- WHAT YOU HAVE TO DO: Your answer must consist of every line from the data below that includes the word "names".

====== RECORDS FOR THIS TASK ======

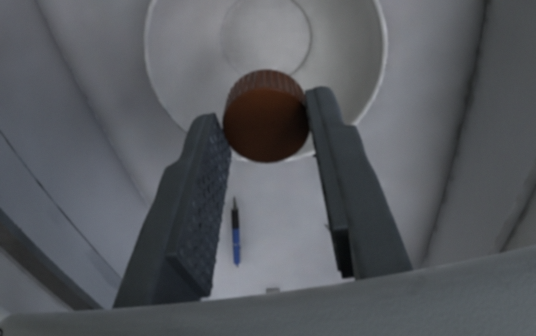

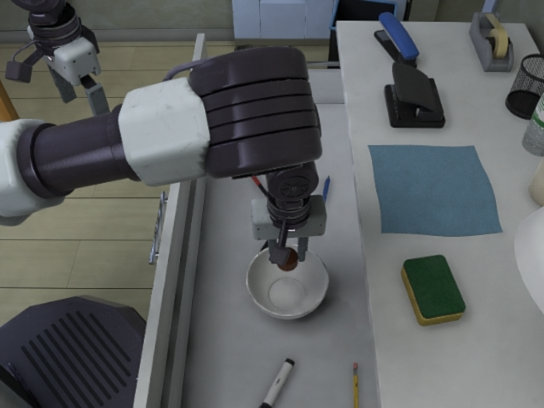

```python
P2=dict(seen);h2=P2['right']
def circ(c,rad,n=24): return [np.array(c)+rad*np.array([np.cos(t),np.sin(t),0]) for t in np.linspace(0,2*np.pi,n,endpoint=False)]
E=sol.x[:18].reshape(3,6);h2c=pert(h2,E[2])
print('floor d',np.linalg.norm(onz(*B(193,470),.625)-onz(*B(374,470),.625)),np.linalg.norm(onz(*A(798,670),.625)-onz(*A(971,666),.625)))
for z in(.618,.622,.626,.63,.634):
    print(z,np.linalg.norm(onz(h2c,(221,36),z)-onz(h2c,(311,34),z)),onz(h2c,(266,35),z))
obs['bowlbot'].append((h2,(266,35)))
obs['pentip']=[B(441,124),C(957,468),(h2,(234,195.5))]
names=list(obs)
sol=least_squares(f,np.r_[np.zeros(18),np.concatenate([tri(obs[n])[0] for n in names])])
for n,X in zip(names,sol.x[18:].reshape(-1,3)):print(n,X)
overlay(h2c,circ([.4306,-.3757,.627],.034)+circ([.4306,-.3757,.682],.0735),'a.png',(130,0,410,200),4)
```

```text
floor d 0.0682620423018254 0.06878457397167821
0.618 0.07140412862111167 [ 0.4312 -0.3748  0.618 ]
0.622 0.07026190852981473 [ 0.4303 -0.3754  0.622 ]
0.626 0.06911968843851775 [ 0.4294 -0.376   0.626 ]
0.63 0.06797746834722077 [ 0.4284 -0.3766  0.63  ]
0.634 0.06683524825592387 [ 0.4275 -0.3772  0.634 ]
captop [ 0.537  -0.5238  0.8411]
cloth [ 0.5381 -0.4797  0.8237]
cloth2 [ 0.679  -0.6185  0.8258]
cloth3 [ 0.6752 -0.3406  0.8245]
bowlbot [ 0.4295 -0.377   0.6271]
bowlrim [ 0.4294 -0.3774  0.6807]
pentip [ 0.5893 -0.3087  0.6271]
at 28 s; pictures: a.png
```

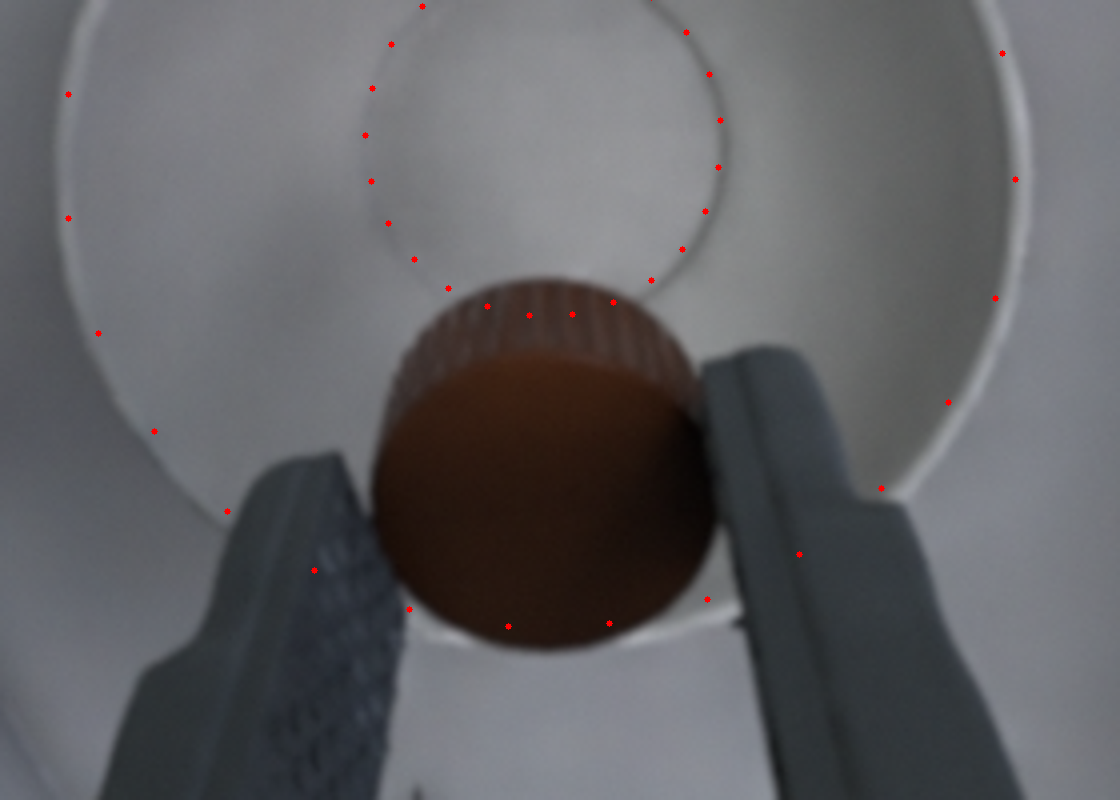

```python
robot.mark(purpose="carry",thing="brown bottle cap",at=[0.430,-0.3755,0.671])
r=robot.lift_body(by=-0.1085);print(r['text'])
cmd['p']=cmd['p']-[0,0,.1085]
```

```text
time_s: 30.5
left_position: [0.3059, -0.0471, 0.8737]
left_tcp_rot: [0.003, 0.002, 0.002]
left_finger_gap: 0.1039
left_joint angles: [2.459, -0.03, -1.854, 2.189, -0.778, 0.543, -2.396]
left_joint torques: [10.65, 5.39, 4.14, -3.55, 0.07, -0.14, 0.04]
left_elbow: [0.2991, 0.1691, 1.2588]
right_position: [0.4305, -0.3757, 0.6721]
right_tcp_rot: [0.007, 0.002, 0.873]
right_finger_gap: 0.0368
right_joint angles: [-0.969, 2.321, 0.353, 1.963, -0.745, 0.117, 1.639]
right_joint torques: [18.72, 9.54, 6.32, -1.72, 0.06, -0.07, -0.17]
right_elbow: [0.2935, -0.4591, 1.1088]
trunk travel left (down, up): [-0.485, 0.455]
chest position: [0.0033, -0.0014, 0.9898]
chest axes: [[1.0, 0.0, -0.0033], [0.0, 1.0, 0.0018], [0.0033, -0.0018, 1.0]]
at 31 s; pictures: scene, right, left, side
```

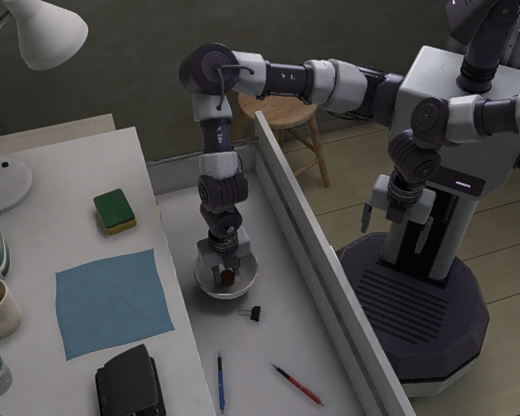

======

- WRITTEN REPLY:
names=list(obs)
sol=least_squares(f,np.r_[np.zeros(18),np.concatenate([tri(obs[n])[0] for n in names])])
for n,X in zip(names,sol.x[18:].reshape(-1,3)):print(n,X)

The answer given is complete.